Friday, July 29, 2005

shingles and grand rapids

this morning, about three minutes after i woke up (but before i got out of my bed), i heard my landlord calling my name from my right outside my bedroom. now, i am not accustomed to hearing men speaking in my house while i'm sleeping. so, i was a little suprised, to say the least. now, in his defense, he called yesterday to tell me he was coming over this morning to rip the shingles off the roof. what i didn't know was that he was planning on climbing out my bathroom window to get out there, and he thought i'd be at work. (i should also note that i love my landlord, and i don't mind at all that he was coming through my house.) so i was talking to him with the door closed, calling to him in the hallway because i didn't want to go out in my pajamas. awkward. i don't like talking to anyone in the morning, much less my landlord, and even less while i'm still in bed. so i feel like the day can really only go up from here.
so, now i'm in my office, which is about seven degrees colder than what i would call comfortable. i'm wishing i hadn't decided to shave my legs and wear a skirt today, since the goosebumps will render that effort pointless by 12:30. oh well.
so the other night, i was talking to the shmiz (as i will call her here), as i often do. she has recently taken a job near chicago as a special ed teacher, and i am so proud of her. this job, however, will require her to move, and she and i were talking about how hard it is to leave grand rapids. most of the people who are reading this lived there with us at least for a while, and most of us have moved away. i know that it was time for me to leave when i did, and i haven't regretted my decision for minute. but sometimes i wish i could go back for a day, and have it be just as i remember it. even though things have changed, i still love going home, and i think part of me will always be in grand rapids. (and maybe all of me someday, mom!) and so i wanted to post this quote from the brothers karamazov that i read to the shmiz on tuesday. enjoy.

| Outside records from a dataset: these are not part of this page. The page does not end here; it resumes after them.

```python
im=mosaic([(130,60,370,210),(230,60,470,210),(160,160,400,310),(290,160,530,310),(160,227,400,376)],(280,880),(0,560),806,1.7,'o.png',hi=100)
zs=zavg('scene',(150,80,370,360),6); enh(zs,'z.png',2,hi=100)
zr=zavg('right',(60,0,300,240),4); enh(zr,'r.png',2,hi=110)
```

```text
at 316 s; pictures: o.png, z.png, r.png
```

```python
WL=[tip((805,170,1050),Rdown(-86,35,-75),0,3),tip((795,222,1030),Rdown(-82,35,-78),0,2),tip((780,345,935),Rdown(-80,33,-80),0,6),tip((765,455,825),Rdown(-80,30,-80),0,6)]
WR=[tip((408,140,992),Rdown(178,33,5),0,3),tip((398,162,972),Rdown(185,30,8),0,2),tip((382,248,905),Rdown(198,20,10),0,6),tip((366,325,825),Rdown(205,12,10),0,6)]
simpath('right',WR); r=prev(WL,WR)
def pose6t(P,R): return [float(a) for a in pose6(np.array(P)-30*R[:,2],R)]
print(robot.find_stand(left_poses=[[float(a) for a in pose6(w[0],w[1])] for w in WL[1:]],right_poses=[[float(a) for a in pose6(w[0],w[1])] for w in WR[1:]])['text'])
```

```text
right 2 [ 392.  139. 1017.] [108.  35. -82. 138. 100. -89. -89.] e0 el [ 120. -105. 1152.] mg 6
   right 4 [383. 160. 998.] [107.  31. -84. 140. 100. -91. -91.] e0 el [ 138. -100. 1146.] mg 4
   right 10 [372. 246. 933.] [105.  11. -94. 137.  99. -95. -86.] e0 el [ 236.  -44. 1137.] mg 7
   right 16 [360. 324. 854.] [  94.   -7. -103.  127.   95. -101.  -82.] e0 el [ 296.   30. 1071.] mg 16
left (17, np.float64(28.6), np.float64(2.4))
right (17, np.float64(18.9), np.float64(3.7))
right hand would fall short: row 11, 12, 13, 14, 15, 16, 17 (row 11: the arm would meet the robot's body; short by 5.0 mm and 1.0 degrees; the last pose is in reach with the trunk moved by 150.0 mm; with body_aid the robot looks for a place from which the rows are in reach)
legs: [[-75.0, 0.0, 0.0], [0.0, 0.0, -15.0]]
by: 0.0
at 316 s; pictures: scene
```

"still let us remember how good it was once here, when we were all together, united by a good and kind feeling which made us, for a time...perhaps better than we are."

Thursday, July 28, 2005

the commenting

hello again... i've just been informed that my blog was set so that only blogspot members could comment here. (thank you, danny palmer.) but, i've taken care of it. so go ahead, non-blogspot members!
i'd love to write more now, but i've just arrived at work and need to prepare for a meeting i'm leading tonight. this may entail going to starbucks with my gift card to read and make notes. and that's why i love my job. adios.

Wednesday, July 27, 2005

welcome to my world.


hello and welcome to my blog. so good of you to stop by. i can't believe i'm joining the blogging community, but here i am! i must admit i'm a little intimidated by other bloggers, so cut me some slack. i'm just learning. for today, please enjoy this picture of me wearing a giant orange foam hat. and don't mess with texas.